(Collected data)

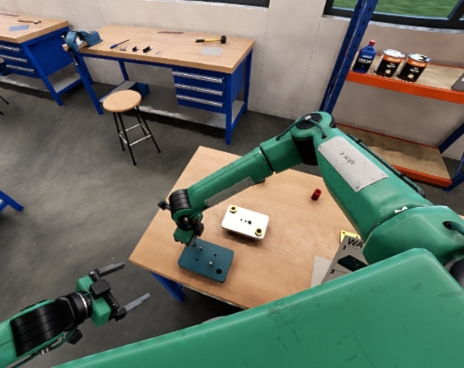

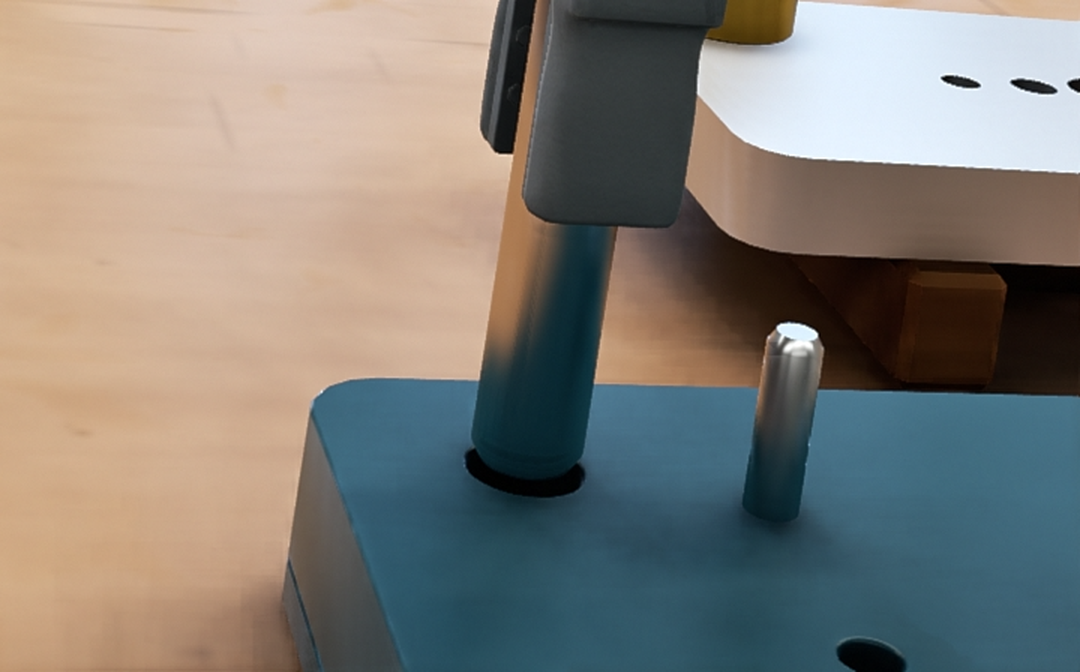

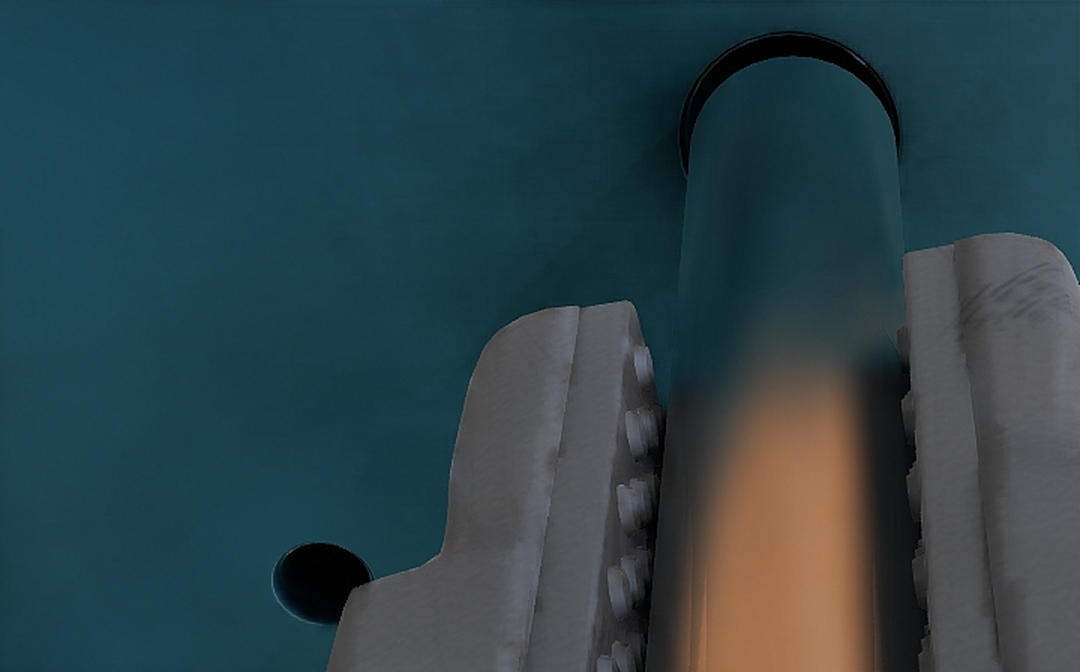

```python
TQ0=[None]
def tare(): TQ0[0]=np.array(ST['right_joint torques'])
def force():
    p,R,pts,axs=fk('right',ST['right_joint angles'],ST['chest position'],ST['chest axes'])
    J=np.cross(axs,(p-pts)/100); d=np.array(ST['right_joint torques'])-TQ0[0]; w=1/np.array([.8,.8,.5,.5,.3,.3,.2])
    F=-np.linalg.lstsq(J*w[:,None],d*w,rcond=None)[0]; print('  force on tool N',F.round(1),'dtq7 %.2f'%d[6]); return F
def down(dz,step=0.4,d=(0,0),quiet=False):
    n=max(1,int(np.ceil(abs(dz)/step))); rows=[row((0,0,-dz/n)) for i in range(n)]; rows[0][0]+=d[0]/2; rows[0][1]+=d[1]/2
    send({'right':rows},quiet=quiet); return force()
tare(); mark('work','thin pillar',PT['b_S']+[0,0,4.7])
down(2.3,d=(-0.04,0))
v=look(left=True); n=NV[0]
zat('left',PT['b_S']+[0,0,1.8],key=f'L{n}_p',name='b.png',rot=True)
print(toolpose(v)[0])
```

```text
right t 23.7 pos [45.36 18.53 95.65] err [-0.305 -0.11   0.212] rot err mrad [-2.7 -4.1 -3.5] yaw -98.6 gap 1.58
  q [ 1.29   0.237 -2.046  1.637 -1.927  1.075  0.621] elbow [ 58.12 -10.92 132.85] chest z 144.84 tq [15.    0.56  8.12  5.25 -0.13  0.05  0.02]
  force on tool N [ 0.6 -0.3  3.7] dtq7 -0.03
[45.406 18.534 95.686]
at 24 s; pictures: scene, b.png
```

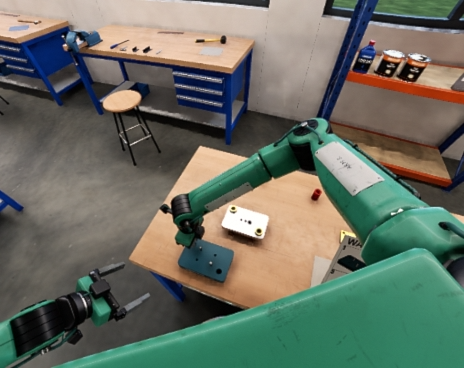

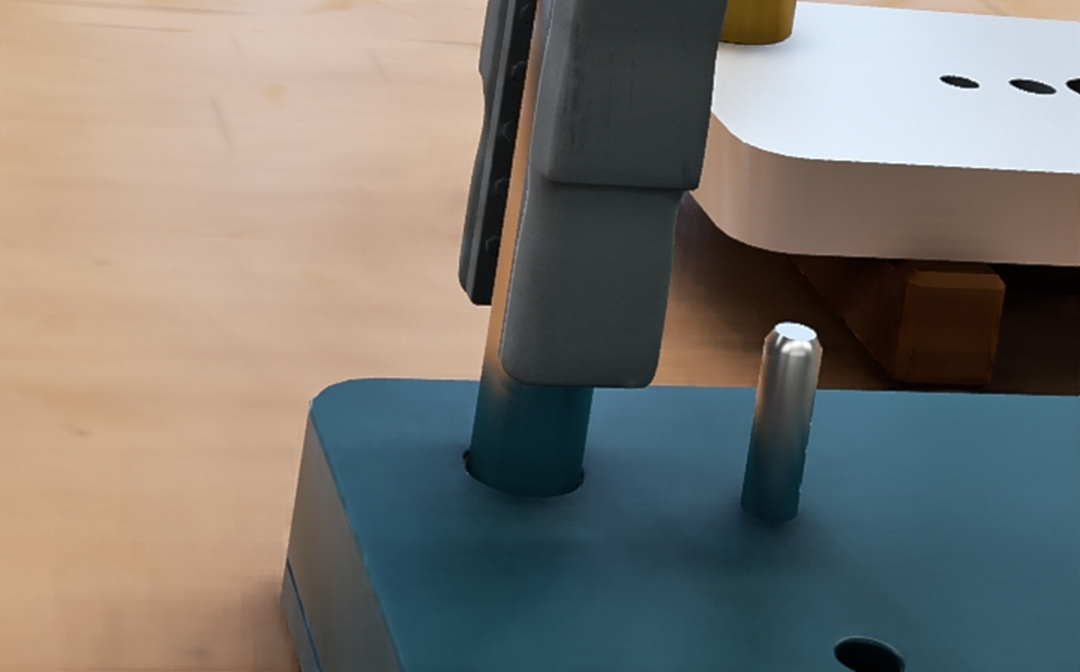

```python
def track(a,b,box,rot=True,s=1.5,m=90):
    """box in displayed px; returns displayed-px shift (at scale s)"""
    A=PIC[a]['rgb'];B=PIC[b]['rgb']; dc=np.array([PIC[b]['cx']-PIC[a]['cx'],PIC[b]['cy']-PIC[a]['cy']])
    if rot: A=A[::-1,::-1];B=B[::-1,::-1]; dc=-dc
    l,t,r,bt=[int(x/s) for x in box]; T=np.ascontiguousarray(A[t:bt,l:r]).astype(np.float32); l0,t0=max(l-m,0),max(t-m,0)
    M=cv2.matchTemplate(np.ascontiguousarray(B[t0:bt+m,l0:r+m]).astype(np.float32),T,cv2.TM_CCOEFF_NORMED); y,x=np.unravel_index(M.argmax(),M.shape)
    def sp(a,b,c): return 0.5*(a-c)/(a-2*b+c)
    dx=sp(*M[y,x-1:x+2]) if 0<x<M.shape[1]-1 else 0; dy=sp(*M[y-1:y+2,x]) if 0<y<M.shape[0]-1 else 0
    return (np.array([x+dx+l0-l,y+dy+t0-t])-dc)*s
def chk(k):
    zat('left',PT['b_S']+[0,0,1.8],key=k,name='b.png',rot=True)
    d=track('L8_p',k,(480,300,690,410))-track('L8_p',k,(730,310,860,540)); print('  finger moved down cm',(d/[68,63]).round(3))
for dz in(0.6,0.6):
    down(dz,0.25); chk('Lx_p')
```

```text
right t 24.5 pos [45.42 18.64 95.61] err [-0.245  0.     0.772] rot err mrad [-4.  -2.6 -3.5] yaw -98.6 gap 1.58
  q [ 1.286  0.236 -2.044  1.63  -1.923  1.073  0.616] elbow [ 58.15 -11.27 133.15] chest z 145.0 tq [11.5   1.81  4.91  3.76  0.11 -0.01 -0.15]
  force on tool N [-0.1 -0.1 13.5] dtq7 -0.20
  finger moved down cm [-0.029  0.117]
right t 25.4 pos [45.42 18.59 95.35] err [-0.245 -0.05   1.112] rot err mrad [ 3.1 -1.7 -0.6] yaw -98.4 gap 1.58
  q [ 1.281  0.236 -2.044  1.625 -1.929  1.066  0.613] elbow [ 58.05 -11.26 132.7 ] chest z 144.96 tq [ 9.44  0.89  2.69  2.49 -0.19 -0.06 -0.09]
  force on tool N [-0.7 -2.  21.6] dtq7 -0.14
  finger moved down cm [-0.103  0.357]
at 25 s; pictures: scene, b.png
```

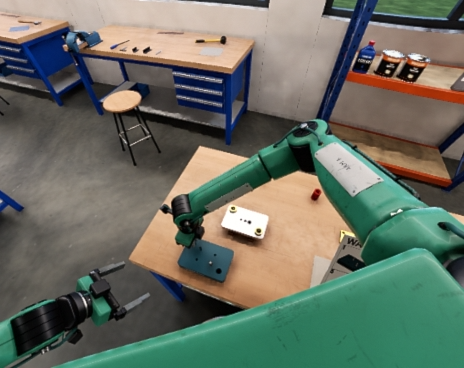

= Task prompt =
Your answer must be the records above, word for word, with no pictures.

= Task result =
```python
TQ0=[None]
def tare(): TQ0[0]=np.array(ST['right_joint torques'])
def force():
    p,R,pts,axs=fk('right',ST['right_joint angles'],ST['chest position'],ST['chest axes'])
    J=np.cross(axs,(p-pts)/100); d=np.array(ST['right_joint torques'])-TQ0[0]; w=1/np.array([.8,.8,.5,.5,.3,.3,.2])
    F=-np.linalg.lstsq(J*w[:,None],d*w,rcond=None)[0]; print('  force on tool N',F.round(1),'dtq7 %.2f'%d[6]); return F
def down(dz,step=0.4,d=(0,0),quiet=False):
    n=max(1,int(np.ceil(abs(dz)/step))); rows=[row((0,0,-dz/n)) for i in range(n)]; rows[0][0]+=d[0]/2; rows[0][1]+=d[1]/2
    send({'right':rows},quiet=quiet); return force()
tare(); mark('work','thin pillar',PT['b_S']+[0,0,4.7])
down(2.3,d=(-0.04,0))
v=look(left=True); n=NV[0]
zat('left',PT['b_S']+[0,0,1.8],key=f'L{n}_p',name='b.png',rot=True)
print(toolpose(v)[0])
```

```text
right t 23.7 pos [45.36 18.53 95.65] err [-0.305 -0.11   0.212] rot err mrad [-2.7 -4.1 -3.5] yaw -98.6 gap 1.58
  q [ 1.29   0.237 -2.046  1.637 -1.927  1.075  0.621] elbow [ 58.12 -10.92 132.85] chest z 144.84 tq [15.    0.56  8.12  5.25 -0.13  0.05  0.02]
  force on tool N [ 0.6 -0.3  3.7] dtq7 -0.03
[45.406 18.534 95.686]
at 24 s; pictures: scene, b.png
```



```python
def track(a,b,box,rot=True,s=1.5,m=90):
    """box in displayed px; returns displayed-px shift (at scale s)"""
    A=PIC[a]['rgb'];B=PIC[b]['rgb']; dc=np.array([PIC[b]['cx']-PIC[a]['cx'],PIC[b]['cy']-PIC[a]['cy']])
    if rot: A=A[::-1,::-1];B=B[::-1,::-1]; dc=-dc
    l,t,r,bt=[int(x/s) for x in box]; T=np.ascontiguousarray(A[t:bt,l:r]).astype(np.float32); l0,t0=max(l-m,0),max(t-m,0)
    M=cv2.matchTemplate(np.ascontiguousarray(B[t0:bt+m,l0:r+m]).astype(np.float32),T,cv2.TM_CCOEFF_NORMED); y,x=np.unravel_index(M.argmax(),M.shape)
    def sp(a,b,c): return 0.5*(a-c)/(a-2*b+c)
    dx=sp(*M[y,x-1:x+2]) if 0<x<M.shape[1]-1 else 0; dy=sp(*M[y-1:y+2,x]) if 0<y<M.shape[0]-1 else 0
    return (np.array([x+dx+l0-l,y+dy+t0-t])-dc)*s
def chk(k):
    zat('left',PT['b_S']+[0,0,1.8],key=k,name='b.png',rot=True)
    d=track('L8_p',k,(480,300,690,410))-track('L8_p',k,(730,310,860,540)); print('  finger moved down cm',(d/[68,63]).round(3))
for dz in(0.6,0.6):
    down(dz,0.25); chk('Lx_p')
```

```text
right t 24.5 pos [45.42 18.64 95.61] err [-0.245  0.     0.772] rot err mrad [-4.  -2.6 -3.5] yaw -98.6 gap 1.58
  q [ 1.286  0.236 -2.044  1.63  -1.923  1.073  0.616] elbow [ 58.15 -11.27 133.15] chest z 145.0 tq [11.5   1.81  4.91  3.76  0.11 -0.01 -0.15]
  force on tool N [-0.1 -0.1 13.5] dtq7 -0.20
  finger moved down cm [-0.029  0.117]
right t 25.4 pos [45.42 18.59 95.35] err [-0.245 -0.05   1.112] rot err mrad [ 3.1 -1.7 -0.6] yaw -98.4 gap 1.58
  q [ 1.281  0.236 -2.044  1.625 -1.929  1.066  0.613] elbow [ 58.05 -11.26 132.7 ] chest z 144.96 tq [ 9.44  0.89  2.69  2.49 -0.19 -0.06 -0.09]
  force on tool N [-0.7 -2.  21.6] dtq7 -0.14
  finger moved down cm [-0.103  0.357]
at 25 s; pictures: scene, b.png
```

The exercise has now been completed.